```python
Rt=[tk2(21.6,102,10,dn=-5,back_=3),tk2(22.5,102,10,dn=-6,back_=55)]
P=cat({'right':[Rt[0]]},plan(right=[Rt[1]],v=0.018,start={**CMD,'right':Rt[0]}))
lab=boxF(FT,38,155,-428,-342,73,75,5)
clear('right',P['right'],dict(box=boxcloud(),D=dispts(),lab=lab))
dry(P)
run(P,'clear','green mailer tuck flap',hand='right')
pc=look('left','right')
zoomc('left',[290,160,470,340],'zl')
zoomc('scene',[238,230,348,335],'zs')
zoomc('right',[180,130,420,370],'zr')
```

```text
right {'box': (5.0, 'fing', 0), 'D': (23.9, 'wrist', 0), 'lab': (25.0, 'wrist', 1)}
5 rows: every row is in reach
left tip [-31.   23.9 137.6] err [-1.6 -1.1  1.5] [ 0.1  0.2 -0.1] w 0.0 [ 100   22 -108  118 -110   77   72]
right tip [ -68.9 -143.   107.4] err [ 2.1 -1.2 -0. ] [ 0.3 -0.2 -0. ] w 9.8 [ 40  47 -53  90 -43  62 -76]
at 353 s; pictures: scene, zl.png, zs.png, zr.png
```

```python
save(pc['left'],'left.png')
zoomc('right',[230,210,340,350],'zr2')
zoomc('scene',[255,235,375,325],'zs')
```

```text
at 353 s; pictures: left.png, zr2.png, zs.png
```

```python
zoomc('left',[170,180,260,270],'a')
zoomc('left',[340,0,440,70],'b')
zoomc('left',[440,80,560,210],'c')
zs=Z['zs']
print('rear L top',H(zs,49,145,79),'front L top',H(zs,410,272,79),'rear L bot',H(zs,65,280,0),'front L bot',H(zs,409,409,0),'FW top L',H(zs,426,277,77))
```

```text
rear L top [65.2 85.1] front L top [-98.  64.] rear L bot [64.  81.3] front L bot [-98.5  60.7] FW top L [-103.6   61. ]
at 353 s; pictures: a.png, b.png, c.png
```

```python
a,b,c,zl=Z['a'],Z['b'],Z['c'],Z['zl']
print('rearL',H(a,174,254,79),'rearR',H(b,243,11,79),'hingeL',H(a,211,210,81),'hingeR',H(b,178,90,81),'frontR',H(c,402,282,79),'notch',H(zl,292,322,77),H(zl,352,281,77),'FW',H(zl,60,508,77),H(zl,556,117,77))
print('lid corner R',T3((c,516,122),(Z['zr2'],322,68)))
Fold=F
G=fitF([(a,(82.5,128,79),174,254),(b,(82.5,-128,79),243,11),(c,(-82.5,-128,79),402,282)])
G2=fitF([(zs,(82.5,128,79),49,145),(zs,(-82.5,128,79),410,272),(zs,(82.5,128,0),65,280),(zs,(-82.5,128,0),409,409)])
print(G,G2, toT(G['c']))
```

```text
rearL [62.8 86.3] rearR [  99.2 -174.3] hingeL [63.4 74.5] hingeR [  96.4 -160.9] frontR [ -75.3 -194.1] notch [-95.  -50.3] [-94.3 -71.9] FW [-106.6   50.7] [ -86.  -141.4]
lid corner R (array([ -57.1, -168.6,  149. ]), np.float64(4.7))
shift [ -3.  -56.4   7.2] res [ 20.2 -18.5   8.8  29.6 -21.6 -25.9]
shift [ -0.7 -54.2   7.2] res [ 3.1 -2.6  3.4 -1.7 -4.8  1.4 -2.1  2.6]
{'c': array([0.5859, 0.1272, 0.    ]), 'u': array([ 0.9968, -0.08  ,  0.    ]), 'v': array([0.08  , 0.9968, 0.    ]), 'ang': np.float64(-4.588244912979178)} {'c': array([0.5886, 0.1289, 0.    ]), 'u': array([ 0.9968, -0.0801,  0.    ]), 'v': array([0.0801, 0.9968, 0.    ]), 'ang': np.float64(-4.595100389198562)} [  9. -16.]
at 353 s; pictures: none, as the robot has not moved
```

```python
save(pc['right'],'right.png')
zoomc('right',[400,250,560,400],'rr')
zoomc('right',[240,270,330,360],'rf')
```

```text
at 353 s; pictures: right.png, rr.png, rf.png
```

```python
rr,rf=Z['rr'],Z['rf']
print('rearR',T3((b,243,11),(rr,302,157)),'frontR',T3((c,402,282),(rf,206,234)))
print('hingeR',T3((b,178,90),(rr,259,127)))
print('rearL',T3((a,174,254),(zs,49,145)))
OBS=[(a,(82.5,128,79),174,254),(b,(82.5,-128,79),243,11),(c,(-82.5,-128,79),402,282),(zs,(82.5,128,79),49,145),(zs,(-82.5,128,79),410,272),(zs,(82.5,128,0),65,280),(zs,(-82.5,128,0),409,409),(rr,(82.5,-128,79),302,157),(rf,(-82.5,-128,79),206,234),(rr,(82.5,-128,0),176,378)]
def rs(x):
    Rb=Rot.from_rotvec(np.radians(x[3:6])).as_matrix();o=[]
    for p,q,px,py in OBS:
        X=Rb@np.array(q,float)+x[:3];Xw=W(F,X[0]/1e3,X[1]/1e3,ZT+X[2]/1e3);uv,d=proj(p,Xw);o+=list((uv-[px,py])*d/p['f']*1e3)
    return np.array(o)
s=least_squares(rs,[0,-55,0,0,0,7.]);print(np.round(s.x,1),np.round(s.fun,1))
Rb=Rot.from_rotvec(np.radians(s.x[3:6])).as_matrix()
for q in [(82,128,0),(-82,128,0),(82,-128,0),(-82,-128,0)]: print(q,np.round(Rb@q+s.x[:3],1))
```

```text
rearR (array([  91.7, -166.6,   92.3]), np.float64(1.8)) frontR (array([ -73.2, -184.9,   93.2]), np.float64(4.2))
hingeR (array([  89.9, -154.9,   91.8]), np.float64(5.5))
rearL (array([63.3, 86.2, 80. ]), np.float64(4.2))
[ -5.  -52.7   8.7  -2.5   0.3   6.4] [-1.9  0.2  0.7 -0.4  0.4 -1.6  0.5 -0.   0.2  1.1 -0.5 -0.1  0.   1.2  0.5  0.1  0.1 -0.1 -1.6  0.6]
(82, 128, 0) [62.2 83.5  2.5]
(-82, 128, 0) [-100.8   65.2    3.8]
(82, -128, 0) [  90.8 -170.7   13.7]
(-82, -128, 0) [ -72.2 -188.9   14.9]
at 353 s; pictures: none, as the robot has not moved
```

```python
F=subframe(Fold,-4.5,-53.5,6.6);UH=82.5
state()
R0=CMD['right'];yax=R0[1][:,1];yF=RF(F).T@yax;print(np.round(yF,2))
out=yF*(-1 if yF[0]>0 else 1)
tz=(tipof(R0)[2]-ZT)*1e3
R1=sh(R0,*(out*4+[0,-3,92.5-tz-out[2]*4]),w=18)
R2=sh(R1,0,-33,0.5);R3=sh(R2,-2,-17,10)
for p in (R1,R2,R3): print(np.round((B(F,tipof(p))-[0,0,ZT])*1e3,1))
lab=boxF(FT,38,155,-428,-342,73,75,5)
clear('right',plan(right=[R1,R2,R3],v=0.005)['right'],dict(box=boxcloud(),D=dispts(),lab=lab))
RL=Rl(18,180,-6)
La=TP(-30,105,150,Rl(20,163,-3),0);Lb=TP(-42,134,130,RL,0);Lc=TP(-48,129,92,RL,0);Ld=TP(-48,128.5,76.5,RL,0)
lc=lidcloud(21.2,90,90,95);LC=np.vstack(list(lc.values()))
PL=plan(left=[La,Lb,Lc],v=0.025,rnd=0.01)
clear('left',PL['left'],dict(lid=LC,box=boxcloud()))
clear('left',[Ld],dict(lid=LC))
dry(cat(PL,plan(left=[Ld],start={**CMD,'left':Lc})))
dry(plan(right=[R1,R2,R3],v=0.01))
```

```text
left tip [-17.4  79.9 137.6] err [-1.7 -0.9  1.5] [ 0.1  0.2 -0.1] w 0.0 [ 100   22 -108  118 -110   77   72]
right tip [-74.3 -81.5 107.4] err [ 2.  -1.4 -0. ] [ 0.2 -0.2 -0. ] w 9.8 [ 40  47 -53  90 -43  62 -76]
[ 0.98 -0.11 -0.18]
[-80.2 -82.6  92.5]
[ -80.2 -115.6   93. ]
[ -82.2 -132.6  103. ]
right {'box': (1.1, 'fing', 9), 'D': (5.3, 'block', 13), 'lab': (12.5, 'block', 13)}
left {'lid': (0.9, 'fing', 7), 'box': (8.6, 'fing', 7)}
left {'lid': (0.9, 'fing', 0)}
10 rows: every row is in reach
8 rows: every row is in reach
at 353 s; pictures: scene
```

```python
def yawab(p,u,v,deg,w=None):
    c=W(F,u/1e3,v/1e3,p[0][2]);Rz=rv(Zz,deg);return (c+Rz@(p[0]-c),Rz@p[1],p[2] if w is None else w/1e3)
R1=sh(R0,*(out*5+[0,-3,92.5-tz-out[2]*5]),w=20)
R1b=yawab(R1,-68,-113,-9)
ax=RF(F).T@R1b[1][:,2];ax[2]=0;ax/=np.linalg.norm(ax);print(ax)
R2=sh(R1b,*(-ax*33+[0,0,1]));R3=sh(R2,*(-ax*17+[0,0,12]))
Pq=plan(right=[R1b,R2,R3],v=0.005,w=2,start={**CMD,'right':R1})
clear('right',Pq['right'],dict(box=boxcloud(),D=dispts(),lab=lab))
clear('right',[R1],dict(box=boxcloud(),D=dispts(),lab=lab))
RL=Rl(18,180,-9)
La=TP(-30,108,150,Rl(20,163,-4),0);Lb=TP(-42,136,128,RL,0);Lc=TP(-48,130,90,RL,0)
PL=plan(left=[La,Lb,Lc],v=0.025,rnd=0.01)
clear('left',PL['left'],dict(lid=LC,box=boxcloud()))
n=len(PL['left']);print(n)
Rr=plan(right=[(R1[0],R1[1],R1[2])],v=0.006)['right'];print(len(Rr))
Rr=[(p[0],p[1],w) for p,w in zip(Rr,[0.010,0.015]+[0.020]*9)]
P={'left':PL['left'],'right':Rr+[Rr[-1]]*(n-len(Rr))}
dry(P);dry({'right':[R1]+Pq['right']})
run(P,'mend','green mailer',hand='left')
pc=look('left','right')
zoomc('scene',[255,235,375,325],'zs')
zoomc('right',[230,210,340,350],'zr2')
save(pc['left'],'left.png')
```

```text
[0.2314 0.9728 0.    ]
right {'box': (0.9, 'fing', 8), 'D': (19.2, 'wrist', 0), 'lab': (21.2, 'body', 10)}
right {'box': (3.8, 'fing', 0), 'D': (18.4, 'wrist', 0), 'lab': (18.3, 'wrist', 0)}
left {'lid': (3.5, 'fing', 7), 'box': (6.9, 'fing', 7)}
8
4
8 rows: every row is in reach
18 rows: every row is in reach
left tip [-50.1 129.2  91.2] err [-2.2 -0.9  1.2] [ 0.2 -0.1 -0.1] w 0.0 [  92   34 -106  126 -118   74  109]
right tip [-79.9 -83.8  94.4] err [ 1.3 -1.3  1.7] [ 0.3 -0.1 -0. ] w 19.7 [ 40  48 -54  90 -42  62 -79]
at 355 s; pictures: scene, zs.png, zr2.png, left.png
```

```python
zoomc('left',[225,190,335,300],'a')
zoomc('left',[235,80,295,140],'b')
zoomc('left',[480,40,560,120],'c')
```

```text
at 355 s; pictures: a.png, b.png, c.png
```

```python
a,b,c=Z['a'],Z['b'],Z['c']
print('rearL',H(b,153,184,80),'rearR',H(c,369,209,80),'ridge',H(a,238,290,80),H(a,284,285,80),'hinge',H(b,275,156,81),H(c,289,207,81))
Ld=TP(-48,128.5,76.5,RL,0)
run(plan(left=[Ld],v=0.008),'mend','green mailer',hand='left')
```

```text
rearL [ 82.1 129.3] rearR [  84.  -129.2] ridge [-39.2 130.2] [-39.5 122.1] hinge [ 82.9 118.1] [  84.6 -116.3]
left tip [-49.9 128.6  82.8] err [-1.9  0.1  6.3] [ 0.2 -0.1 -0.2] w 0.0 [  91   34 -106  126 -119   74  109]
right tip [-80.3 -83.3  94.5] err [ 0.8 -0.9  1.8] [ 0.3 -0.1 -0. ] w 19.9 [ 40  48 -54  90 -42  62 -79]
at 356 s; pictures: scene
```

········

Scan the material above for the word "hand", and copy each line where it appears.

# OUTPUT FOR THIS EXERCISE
run(P,'clear','green mailer tuck flap',hand='right')
run(P,'mend','green mailer',hand='left')
run(plan(left=[Ld],v=0.008),'mend','green mailer',hand='left')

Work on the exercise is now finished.